By Submitted by Katie Schwartzkopf

Standing next to each other on the beach, seniors Katie Schwartzkopf, Logan Pfiester and Sydney Wootton pose for a photo during their senior spring break trip. Pfiester, Schwartzkopf, Wootton have a friendship that spans the vast majority of their time in school. Their bond, starting in third grade, has been strengthened through their families becoming close with each other.

Seniors help each with self-improvement through long-term friendship

April 25, 2022

For seniors Logan Pfiester, Katie Schwartzkopf, and Sydney Wootton, their friendship has spanned the vast majority of their educational careers. With a friendship that began in the third grade, the girls have watched each other grow as individuals, helped each other through tough times and brought their families closer together. 
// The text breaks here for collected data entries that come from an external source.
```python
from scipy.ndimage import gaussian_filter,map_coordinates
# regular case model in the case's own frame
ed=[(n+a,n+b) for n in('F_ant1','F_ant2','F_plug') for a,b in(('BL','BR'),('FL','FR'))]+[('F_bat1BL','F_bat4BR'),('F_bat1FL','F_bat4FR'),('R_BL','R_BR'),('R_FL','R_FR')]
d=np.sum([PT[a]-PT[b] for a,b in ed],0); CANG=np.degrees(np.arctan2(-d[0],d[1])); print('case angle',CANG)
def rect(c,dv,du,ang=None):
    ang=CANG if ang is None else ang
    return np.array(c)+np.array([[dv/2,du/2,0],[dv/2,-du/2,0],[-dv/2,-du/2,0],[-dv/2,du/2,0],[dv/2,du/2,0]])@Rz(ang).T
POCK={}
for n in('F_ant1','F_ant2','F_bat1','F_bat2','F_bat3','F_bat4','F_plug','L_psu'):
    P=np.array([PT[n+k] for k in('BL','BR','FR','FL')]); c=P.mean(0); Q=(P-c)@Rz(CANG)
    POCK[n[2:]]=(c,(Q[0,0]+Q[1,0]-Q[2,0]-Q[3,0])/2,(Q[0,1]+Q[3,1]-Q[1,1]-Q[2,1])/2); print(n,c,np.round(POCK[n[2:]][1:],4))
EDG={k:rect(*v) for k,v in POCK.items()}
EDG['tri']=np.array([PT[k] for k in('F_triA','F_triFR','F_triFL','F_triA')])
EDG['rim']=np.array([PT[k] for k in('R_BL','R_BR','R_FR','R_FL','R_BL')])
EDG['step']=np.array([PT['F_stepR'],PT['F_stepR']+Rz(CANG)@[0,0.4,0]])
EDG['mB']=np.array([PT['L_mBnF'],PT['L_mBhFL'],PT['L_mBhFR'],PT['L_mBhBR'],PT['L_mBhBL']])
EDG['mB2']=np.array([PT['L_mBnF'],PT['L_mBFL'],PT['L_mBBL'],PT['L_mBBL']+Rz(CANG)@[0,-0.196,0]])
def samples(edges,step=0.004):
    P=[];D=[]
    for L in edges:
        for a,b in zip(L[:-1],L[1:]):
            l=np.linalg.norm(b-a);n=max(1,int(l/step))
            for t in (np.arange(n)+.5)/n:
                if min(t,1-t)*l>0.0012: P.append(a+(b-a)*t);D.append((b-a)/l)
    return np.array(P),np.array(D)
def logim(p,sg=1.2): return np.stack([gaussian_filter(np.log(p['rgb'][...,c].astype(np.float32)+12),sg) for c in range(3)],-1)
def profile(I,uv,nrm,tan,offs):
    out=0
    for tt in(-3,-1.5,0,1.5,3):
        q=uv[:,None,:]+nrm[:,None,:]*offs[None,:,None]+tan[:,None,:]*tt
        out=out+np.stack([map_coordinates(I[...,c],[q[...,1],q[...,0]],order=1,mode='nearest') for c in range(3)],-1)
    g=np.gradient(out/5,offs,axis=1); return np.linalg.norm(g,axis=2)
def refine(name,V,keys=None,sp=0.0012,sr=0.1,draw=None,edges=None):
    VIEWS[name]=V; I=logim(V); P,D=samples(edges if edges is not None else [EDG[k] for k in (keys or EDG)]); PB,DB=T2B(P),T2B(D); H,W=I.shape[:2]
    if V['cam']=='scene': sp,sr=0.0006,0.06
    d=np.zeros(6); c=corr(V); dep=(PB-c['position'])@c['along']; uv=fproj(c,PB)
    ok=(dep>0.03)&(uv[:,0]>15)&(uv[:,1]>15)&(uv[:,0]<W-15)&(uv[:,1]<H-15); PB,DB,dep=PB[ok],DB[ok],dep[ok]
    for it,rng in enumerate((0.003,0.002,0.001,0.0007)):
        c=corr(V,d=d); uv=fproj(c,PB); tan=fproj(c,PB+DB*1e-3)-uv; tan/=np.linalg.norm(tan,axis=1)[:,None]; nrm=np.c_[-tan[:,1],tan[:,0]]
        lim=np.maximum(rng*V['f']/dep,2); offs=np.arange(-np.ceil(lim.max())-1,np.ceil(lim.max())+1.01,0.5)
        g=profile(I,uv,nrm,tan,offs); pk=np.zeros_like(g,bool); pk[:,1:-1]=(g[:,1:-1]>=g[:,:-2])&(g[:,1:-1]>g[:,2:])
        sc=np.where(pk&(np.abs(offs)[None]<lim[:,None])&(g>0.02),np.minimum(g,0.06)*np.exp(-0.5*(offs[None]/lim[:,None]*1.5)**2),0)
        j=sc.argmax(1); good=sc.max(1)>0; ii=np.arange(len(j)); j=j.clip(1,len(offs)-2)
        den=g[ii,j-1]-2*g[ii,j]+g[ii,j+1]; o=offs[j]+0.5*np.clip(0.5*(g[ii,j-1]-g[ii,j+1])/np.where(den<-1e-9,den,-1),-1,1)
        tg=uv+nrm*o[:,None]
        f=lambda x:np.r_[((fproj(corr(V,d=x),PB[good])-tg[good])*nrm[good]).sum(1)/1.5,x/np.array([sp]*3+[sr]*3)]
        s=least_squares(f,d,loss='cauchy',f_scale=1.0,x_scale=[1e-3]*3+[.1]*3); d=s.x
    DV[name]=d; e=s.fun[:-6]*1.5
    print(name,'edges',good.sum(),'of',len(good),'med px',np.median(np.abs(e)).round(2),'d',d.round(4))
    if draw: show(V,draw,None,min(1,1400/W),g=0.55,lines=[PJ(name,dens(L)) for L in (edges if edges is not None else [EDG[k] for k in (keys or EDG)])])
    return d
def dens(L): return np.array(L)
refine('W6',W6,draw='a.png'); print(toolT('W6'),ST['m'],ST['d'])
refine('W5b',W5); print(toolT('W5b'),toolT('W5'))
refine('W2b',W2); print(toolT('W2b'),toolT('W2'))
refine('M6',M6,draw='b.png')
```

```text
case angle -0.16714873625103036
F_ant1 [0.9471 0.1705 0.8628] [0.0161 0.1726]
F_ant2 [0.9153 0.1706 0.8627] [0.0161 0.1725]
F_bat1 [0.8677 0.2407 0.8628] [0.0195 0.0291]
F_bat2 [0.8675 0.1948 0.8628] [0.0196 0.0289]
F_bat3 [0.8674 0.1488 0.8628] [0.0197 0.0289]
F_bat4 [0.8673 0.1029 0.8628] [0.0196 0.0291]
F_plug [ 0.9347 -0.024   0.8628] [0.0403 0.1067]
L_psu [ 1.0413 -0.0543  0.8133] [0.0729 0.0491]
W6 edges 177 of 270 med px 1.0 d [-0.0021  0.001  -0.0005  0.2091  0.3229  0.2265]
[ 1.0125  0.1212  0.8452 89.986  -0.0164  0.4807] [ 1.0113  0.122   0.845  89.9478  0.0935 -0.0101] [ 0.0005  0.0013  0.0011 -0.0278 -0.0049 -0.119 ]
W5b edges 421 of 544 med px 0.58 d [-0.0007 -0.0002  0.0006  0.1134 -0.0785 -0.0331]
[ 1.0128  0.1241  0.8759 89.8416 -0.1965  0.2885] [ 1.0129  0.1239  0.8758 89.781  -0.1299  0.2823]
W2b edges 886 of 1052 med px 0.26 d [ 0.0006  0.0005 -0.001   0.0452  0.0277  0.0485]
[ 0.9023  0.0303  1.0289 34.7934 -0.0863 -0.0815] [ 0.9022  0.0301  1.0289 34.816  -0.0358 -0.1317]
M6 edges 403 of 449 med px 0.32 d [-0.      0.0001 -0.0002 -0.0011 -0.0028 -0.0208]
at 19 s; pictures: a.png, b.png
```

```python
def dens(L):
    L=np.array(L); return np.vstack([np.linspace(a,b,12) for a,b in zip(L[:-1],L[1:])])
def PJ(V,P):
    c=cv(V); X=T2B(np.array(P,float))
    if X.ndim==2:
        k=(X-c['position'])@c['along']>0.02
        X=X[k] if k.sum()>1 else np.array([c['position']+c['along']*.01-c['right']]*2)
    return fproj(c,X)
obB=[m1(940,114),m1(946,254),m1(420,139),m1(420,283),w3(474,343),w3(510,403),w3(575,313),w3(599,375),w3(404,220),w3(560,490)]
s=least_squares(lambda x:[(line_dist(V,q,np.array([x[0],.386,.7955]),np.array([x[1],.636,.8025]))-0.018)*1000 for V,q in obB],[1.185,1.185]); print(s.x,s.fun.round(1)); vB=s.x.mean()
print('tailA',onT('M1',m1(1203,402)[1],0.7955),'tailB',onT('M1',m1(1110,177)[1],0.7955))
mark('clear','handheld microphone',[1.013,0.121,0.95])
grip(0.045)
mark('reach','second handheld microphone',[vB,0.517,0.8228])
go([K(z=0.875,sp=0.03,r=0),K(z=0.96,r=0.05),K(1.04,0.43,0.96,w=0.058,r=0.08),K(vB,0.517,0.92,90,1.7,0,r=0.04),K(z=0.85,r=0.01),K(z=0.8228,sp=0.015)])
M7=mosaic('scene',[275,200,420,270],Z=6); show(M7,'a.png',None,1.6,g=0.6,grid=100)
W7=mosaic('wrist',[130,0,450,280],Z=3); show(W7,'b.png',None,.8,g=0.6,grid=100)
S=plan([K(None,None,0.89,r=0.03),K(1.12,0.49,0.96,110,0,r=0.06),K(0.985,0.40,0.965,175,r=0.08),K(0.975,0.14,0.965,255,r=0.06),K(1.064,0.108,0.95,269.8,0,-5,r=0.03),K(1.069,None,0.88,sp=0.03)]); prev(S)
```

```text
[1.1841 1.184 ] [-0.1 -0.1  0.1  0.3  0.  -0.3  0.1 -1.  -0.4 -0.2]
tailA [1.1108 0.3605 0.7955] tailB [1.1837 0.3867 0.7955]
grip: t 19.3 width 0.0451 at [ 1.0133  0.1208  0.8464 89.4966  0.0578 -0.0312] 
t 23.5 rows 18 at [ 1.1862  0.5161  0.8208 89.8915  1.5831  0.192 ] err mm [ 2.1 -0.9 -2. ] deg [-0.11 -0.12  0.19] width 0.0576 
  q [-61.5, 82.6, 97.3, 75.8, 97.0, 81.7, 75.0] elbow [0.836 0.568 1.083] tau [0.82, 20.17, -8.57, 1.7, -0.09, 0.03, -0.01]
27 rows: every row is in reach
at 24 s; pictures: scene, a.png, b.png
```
In front of Schwartzkopf’s house, the three girls pose for homecoming pictures Saturday, Sept. 19, 2019. (Submitted by Katie Schwartzkopf)

According to Schwartzkopf, each girl brings something different to the group.

“I feel like we have different group dynamics, like Sydney and Logan actually harass each other,” Schwartzkopf said. “They like to joke a lot and make fun of me and tease each other, and then I’m the sentimental one.”

Although they tease her, Schwartzkopf knows that both of her friends care for her and help her improve her self-confidence. 

“I struggle with constantly needing validation from people, and I think this friendship has taught me that I don’t need that,” Schwarzkopf said. “[Pfiester and Wootton] just love me for me.”

Similar to Schwartzkopf, Wootton finds that her friends are good influences that help guide her in life.

“Logan is very social,” Wootton said. “She’s very good at talking to people. I observe how she does that, and I try to put it into myself and do the same things that she does to try and talk to people. For Katie, she’s just so nice to everyone. So I just observe Katie and try to use her actions and think of what she would do in certain situations.”

Arms around each other, Wootton, Schwartzkopf and Pfiester pose for a picture in Pfiester’s room Friday, Aug. 11, 2017. Pfiester says entering high school for the three was a rather tumultuous time in their friendship because of their exposure to new friend groups. (By Submitted by Katie Schwartzkopf)

College can often be daunting for friendships, but even though the three are splitting up for college, with Pfiester, Schwartzkopf and Wootton going to the University of Kansas, Kansas State University and Colorado State University, respectively, Pfiester believes they will remain close.

“Honestly, I think being apart will just make it more special when we see each other again on breaks and stuff,” Pfiester said. We’ll  still talk to each other, but I’m obviously sad we won’t see each other every day.” 

Similarly, Wootton believes that because the girls’ families are close, the friends will remain tight-knit despite separating.

“I think we’ll still see each other a lot because our moms are best friends,” Wootton said. “Our families hang out all the time, so we’ll see each other on breaks.”

When it comes to her friendships, Pfiester is grateful for having close friends like Schwartzkopf and Wootton and believes that having a smaller group of friends is beneficial.

“I think it’s important to recognize the good people in your life and invest your time and energy into them, because then you’re happy,” Pfiester said. “They’ll help you get through the hard problems. You don’t need a bunch of friends. I would say it helps have one or two great friends.”

Schwartzkopf believes that despite how close she is to her friends, it is important to remind them that she cares.

“I think sometimes with my best friends, I’ll get complacent and be like, ‘Oh, I don’t need to remind them how much I care about them,’” Schwartzkopf said. “But those are people you need to remind the most.”